Marvin Kramer, 52, owns Kramer Angus, a family-run operation in Farina, Illinois set up more than five decades ago by Eugene and Marilyn Kramer. He is also the former owner of Kramers Mandate.
He said buyers prefer pure-bred bulls that rank highly in traits such as ease of birthing for the cow and how quickly calves would mature -- making them less costly to maintain.
Buyers are also looking for bulls that can produce calves with inter-muscular fat or marbling that consumers associate with tenderness and flavor.
“That commands a premium price from the people who are consuming the beef and he (Kramers Mandate) had all of those things going for him,” he said.
For the new owner of Mandate, Alta Genetics, the bull’s semen will be marketed domestically as well as in other beef-producing counties such as Mexico, Brazil and Australia.
Roger Sosa, beef program director of Alta, based in Alberta, Canada, said Mandate was at the firm’s facility in California, where he would breed naturally for about three months.

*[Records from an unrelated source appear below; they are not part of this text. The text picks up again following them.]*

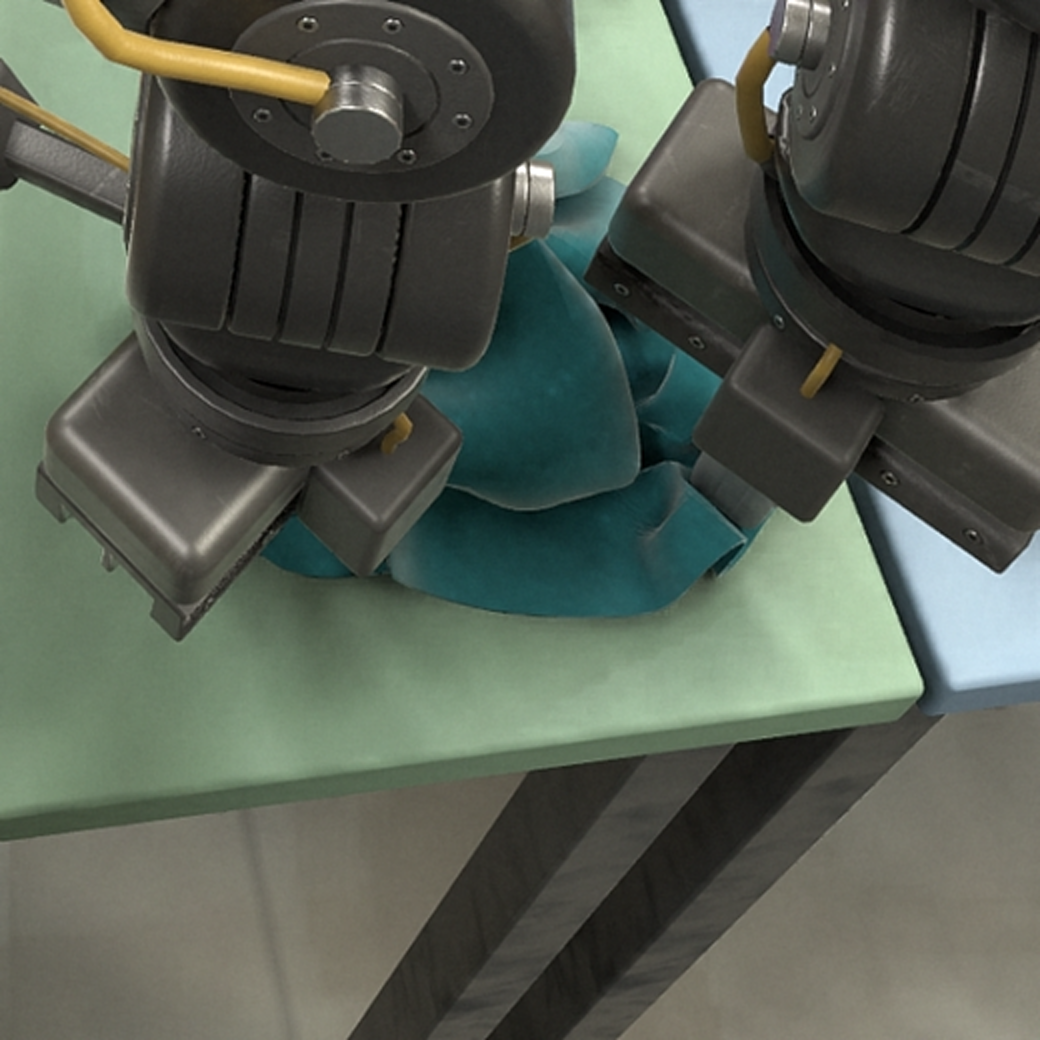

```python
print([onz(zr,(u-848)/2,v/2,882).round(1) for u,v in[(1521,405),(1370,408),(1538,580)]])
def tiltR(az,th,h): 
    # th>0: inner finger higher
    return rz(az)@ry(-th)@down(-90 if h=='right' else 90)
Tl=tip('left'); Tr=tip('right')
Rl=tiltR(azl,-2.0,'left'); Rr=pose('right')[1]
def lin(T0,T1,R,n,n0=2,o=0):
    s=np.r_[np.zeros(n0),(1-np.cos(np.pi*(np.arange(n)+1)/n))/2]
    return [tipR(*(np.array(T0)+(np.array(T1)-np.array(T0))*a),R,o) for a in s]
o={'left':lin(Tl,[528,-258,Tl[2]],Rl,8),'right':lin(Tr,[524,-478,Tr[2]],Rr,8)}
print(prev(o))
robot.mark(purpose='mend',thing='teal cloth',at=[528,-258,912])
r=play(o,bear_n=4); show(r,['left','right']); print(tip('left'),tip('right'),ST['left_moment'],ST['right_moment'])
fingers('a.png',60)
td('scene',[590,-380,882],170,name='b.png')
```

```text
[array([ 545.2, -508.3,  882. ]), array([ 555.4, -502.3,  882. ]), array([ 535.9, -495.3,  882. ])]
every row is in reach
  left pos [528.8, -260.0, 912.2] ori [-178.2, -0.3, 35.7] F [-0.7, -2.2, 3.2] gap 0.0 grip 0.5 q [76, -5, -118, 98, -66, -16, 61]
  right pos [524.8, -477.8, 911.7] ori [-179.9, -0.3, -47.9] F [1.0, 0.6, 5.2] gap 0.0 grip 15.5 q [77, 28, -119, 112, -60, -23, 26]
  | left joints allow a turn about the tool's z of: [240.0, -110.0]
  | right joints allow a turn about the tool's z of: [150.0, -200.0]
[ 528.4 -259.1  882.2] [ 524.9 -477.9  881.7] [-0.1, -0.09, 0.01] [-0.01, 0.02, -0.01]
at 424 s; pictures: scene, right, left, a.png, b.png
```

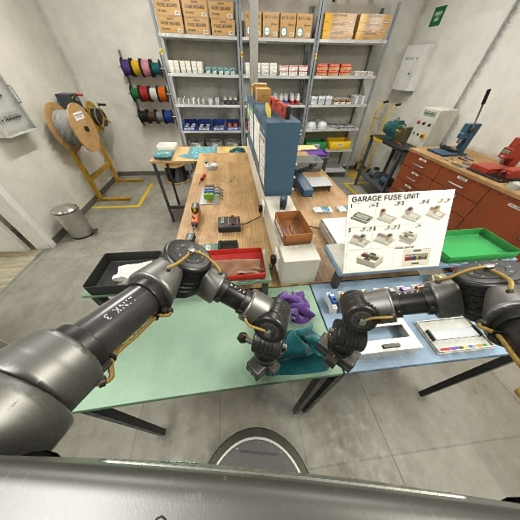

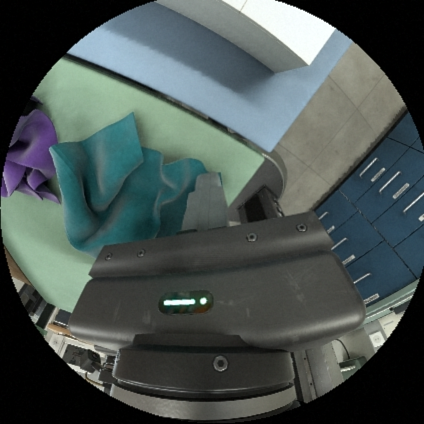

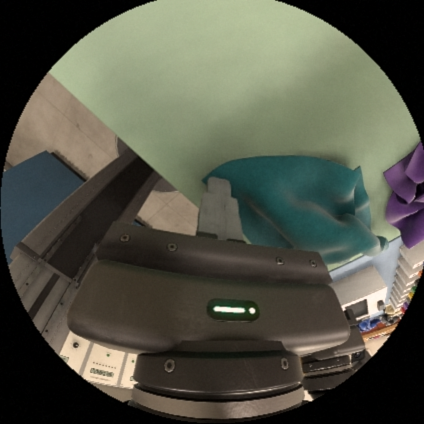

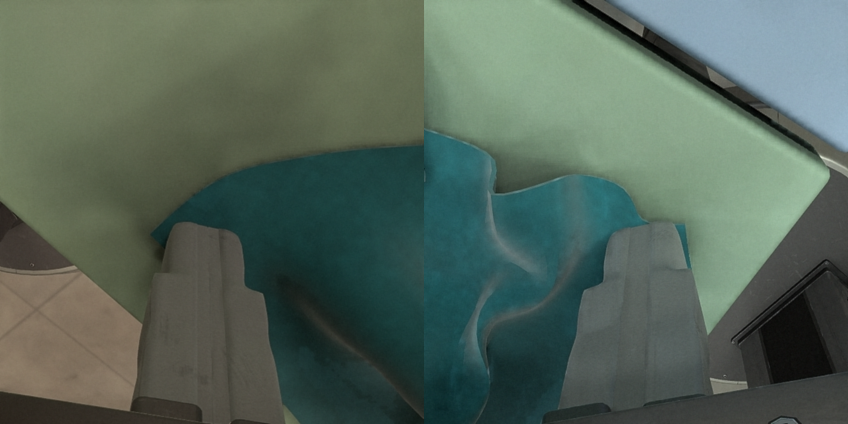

This summer he will be moved to another location, where his semen will be extracted for artificial insemination.
Mandate’s future and the revenue the bull generates for Alta largely depend on his productivity, Sosa said.
“A vial, or straw, of semen can go for $5 to $50 per unit. If everything we expect comes to fruition, you can sell for an average of $30 per unit,” he said.
Sosa said Mandate has the potential of producing semen for 10 to 12 years given the way he would be managed.
“He’s going to be a very happy bull. For whatever it’s worth, everything is going to be brought to him,” Sosa said. “He’s going to be in a very cushy environment.”